En ce moment, une goutte de cire tomba sur le doigt de Gavroche et le rappela aux réalités de la vie.
– Bigre ! dit-il, v’là la mèche qui s’use. Attention ! je ne peux pas mettre plus d’un sou par mois à mon éclairage. Quand on se couche, il faut dormir. Nous n’avons pas le temps de lire des romans de monsieur Paul de Kock. Avec ça que la lumière pourrait passer par les fentes de la porte cochère, et les cognes n’auraient qu’à voir.
– Et puis, observa timidement l’aîné qui seul osait causer avec Gavroche et lui donner la réplique, un fumeron pourrait tomber dans la paille, il faut prendre garde de brûler la maison.
– On ne dit pas brûler la maison, fit Gavroche, on dit riffauder le bocard.

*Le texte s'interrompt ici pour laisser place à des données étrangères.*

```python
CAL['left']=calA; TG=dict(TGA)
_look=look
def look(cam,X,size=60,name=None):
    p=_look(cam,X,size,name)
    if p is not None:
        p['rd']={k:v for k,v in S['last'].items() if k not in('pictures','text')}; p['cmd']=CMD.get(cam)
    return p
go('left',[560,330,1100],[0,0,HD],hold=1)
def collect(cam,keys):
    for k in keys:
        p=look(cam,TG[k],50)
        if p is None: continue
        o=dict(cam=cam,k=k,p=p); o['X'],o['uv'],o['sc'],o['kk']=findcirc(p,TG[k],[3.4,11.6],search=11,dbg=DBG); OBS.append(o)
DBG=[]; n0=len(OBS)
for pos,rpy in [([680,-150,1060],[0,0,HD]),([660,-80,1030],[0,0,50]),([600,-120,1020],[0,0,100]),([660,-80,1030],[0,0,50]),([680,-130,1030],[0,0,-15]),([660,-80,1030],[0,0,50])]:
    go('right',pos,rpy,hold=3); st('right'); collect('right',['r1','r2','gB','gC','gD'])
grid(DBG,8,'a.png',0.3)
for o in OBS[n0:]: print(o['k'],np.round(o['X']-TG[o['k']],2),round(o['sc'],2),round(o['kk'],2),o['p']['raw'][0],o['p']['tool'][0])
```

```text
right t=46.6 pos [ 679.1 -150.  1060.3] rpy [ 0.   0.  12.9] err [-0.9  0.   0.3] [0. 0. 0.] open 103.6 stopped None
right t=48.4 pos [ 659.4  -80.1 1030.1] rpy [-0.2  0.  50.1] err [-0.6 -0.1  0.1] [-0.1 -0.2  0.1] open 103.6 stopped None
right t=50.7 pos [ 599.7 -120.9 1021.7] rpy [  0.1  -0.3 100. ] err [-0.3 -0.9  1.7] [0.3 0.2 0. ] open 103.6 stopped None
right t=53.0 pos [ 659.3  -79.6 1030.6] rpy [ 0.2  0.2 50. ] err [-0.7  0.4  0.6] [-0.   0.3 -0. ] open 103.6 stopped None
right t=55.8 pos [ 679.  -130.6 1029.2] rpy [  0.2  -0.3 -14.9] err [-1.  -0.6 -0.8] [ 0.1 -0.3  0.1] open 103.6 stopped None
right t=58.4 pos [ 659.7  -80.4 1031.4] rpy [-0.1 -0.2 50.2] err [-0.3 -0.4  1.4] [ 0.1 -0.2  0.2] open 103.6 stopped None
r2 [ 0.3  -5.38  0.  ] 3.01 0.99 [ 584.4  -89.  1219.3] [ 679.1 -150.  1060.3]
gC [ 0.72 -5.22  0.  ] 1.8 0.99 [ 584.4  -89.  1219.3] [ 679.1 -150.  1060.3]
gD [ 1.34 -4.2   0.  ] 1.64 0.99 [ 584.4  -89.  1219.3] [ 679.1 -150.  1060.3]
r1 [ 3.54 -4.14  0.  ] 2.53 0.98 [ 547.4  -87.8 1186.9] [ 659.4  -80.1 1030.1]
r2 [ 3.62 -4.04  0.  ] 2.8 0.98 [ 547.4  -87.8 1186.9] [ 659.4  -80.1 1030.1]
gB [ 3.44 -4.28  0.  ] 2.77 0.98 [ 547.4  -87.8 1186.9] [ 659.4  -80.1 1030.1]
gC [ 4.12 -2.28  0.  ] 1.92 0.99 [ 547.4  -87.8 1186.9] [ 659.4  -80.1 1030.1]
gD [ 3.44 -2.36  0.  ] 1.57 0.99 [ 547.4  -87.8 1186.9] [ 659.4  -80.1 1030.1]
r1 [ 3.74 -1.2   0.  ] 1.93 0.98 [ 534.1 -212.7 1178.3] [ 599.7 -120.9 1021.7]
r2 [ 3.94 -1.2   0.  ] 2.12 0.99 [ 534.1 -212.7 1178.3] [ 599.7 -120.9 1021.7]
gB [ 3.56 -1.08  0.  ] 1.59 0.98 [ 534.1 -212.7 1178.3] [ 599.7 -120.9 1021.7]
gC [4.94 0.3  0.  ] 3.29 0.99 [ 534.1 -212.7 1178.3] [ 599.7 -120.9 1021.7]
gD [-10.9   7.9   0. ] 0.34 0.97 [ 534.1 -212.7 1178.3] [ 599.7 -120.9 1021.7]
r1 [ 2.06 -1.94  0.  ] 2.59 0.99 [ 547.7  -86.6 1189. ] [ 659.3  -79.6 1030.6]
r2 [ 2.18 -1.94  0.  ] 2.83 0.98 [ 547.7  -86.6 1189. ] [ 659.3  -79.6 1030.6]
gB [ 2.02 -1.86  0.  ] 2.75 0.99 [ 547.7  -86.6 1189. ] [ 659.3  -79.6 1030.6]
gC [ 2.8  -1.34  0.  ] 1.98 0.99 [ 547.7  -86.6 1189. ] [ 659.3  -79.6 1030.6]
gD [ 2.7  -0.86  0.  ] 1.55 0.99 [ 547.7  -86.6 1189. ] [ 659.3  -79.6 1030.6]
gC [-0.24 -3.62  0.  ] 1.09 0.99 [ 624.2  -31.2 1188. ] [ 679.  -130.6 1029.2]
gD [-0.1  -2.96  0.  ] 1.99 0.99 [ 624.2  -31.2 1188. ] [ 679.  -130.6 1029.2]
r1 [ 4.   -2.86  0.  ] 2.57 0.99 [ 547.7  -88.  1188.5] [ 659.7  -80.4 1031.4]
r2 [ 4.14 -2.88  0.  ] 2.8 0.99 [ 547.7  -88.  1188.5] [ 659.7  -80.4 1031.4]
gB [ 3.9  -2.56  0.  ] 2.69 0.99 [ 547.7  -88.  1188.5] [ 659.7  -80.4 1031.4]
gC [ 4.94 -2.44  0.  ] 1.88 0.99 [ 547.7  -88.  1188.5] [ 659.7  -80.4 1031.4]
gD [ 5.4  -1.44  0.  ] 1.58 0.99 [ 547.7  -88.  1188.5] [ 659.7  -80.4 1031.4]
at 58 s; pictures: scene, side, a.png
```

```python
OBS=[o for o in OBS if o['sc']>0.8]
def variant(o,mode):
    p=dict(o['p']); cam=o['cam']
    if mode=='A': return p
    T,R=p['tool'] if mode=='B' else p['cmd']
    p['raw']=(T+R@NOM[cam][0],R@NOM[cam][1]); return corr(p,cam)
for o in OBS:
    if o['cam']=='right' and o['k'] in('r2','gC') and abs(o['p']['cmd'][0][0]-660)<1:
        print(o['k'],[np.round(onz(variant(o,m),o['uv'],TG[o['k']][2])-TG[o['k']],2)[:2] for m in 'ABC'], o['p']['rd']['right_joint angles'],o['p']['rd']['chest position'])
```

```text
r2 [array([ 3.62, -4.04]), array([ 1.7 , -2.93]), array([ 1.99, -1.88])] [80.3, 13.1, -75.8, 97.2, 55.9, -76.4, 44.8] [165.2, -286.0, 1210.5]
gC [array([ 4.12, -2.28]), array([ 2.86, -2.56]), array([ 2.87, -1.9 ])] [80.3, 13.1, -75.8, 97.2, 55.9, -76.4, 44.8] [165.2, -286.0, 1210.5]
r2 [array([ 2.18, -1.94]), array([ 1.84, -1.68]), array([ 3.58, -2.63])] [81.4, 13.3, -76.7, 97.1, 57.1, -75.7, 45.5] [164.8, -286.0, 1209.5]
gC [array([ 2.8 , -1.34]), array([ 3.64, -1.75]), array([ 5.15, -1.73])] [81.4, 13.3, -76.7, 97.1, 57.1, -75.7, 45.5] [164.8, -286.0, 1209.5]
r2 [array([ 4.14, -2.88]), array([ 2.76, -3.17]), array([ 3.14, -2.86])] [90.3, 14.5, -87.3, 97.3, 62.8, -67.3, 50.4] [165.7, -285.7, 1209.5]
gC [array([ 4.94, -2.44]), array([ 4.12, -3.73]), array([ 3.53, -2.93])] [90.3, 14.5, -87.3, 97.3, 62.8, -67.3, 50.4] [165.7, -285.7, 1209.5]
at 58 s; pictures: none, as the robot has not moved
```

L’orage redoublait. On entendait, à travers des roulements de tonnerre, l’averse battre le dos du colosse.
– Enfoncé, la pluie ! dit Gavroche. Ça m’amuse d’entendre couler la carafe le long des jambes de la maison. L’hiver est une bête ; il perd sa marchandise, il perd sa peine, il ne peut pas nous mouiller, et ça le fait bougonner, ce vieux porteur d’eau-là.
Cette allusion au tonnerre, dont Gavroche, en sa qualité de philosophe du dix-neuvième siècle, acceptait toutes les conséquences, fut suivie d’un large éclair, si éblouissant que quelque chose en entra par la crevasse dans le ventre de l’éléphant.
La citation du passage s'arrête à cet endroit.